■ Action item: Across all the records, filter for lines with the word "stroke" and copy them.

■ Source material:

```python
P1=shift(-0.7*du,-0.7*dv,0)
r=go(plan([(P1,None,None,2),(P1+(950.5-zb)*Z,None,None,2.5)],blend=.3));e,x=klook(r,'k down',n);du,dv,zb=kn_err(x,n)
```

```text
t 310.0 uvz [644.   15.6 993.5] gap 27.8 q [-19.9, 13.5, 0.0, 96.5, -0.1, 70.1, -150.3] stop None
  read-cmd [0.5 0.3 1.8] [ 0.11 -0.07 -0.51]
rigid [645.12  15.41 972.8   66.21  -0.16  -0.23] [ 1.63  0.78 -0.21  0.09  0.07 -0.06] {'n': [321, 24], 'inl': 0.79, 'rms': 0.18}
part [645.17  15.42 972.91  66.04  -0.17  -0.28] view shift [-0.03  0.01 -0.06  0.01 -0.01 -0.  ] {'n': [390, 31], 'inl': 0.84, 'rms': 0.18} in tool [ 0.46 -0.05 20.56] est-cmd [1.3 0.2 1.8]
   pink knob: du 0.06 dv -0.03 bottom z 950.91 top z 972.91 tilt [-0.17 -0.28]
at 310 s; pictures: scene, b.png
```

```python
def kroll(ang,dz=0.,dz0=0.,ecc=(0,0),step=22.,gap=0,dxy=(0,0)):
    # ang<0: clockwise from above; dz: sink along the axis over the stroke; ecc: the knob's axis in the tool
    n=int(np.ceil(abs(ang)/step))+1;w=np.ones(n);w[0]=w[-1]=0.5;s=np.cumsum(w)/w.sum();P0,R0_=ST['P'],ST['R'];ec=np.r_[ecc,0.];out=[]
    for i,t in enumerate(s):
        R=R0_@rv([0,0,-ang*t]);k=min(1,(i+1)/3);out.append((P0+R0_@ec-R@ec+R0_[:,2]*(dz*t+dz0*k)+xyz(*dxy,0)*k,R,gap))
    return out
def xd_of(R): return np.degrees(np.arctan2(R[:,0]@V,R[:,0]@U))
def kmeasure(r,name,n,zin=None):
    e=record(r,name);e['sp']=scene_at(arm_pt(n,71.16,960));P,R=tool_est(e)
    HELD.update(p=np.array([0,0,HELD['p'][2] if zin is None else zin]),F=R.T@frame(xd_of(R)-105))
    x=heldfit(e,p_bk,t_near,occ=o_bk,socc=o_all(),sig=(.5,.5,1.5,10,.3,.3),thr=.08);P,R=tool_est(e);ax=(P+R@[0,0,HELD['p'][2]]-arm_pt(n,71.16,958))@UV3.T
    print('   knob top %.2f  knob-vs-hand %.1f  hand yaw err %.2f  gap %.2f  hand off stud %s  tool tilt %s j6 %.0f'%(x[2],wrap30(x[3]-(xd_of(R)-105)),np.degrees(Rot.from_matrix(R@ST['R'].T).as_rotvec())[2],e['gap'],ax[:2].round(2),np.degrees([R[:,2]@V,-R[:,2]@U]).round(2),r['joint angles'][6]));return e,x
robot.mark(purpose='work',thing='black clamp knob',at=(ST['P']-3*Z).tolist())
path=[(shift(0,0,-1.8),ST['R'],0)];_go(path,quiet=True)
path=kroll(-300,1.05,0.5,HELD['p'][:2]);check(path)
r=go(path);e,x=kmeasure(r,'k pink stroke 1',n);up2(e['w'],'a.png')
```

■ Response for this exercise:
    # ang<0: clockwise from above; dz: sink along the axis over the stroke; ecc: the knob's axis in the tool
r=go(path);e,x=kmeasure(r,'k pink stroke 1',n);up2(e['w'],'a.png')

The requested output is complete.